L'ombre, les yeux fermés, lumière bleue lentement estompée, premier artifice qui s'élève, tombe, recommence ; le jour a fui, léger, avec lui le renon-cement, jusqu'à l'horizon grandi sur l'ombre qui le prend, le couche sur lui-même, l'oublie.
Les yeux fermés, encore, à demi, à l'à-pic d'une nuit qui vient, au surplomb d'un ciel noir, quand la danse décervelée des étoiles se fige brusquement, une à une tombée dans les mains, parce que l'imminence du silence le veut.
Au droit-fil de cette explosion noire, le corps morcelé se referme sur ses plis, rétracte ses blessures, déplie son crépuscule ; il finit incandescent ; il finit où la mort le soulèvera, dans cette invention de la chute et du glissement parce qu'il y a des voyages sans transport quand une main se referme sur l'autre.
De défaite en faillite, l'ombre a changé de sens, du bleu au blanc, elle monte, lâche, succombe à l'approche de la fenêtre ouverte, devient discontinue, s'interrompt brutalement, elle sera intime, deviendra perspective et profondeur, sera plan, poids, point, profil, ébauche d'autres ombres qui la portent et dont elle se nourrit.
Dans cet instant, le silence vient en pleurant, où les voix ramassées implosent, effondrement des traces, tous les faux pas dans une seule larme, ces sauts de signe en signe qui n'aboutissent pas, même la main ne dit plus, mise en réserve ou en échec, qui coupe en deux le jour et l'ombre qui la suit, l'entoure, devenue indigo à la naissance des pleurs.
Où l'horizon disparaît, il laisse un vide effilé, suspension réservée de l'instant, réceptacle du silence qui monte et sur ce fil tendu le soleil n'éclabousse plus. Où les filets du ciel lui laissent sa place, il tend entre les ombres d'autres filets qui pourvoiront à son retour et sur ce champ fini, l'œil a fini de voir et la main de toucher.
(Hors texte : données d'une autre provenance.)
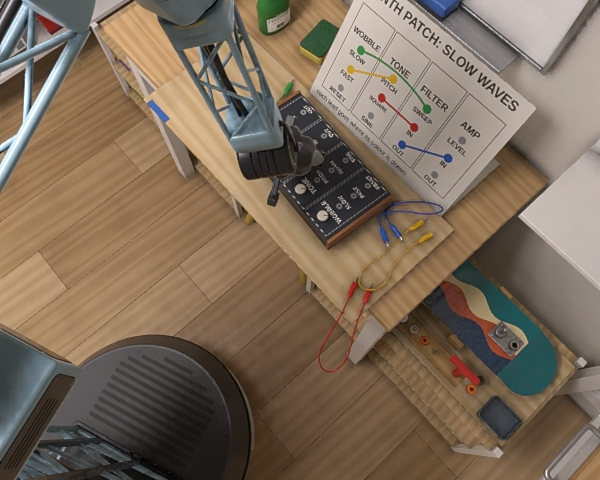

Tout attend. Rien ne bouge. Les fêtes étoilées sont closes dans un ciel purement gris et la main qui vient de retomber n'a pas tout donné - comme il le faudrait - n'a pas tout montré des blessures de sa vie mouvante - pour laisser trace - n'a pas tout expliqué des effeuillements qu'elle fit, par amour et pour l'amour, pour d'autres rencontres, pour la seule espérance, devenue, là, interdite, tombante, retombée.
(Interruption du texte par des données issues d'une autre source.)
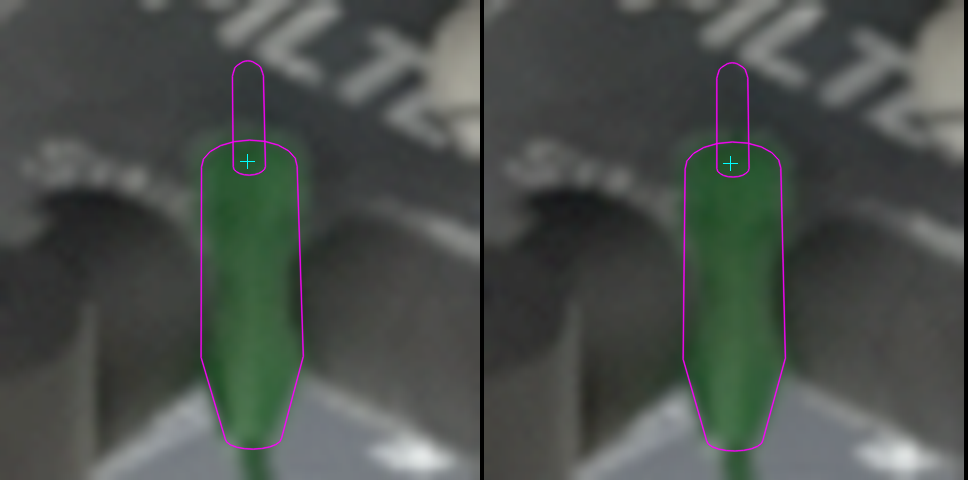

Et sur la terre rétractée sur ses plis, cassée contre ses frontières, à la réception du ciel, toujours dans l'entre-deux d'elle-même, inquiète, voix élevée quand la colère approche, mais une voix plus qu'un cri, voilà qu'elle finit d'alerter ; et sur la terre, dans les palais désertés où déambulent les soldats et les ombres, le silence est venu avec ses cortèges vides et douloureux, ordonnés et mis en garde sur les plaies refermées de cette voix qui voulait.
La mémoire est intermédiaire, mal interprétée et la voix qui vient de se taire l'emplit encore, stagnante de bas en haut de ses strates. Elle est l'eau morte d'un bassin oublié, comme s'oublie la mémoire, d'un pli à l'autre, devenue la frontière en soi infranchissable entre le dedans et le dehors, parce que tous les arguments sont vains, parce que la place était comptée pour cette voix qui s'est tue.
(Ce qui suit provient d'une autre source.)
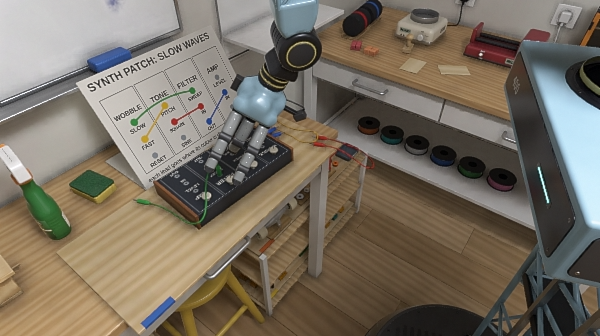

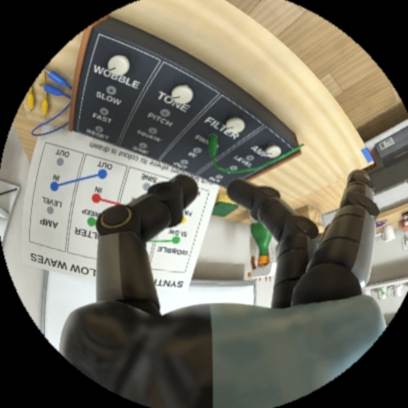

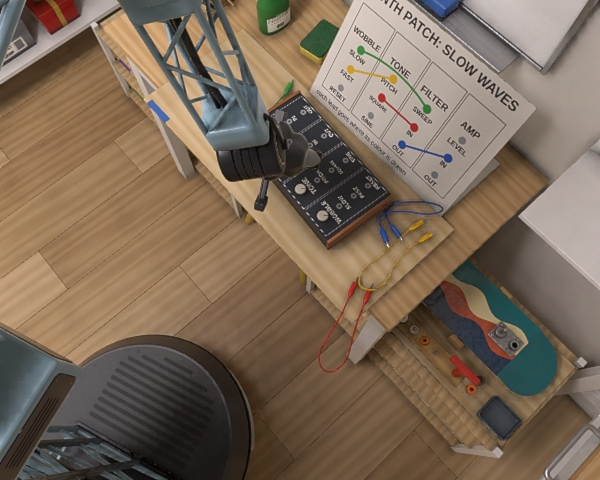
A l'approche du feu, il n'y a que le silence, plus étendu que l'eau, plus dense que le sable, pour réserver - parce que les hôtes sont partis, les gardes repus et fatigués et la nuit emplie d'un souffle neuf - sa part de feu en soi qu'aucun autre plaisir ne pouvait remplacer. Le jour a fui, enfin, léger, et avec lui le renoncement.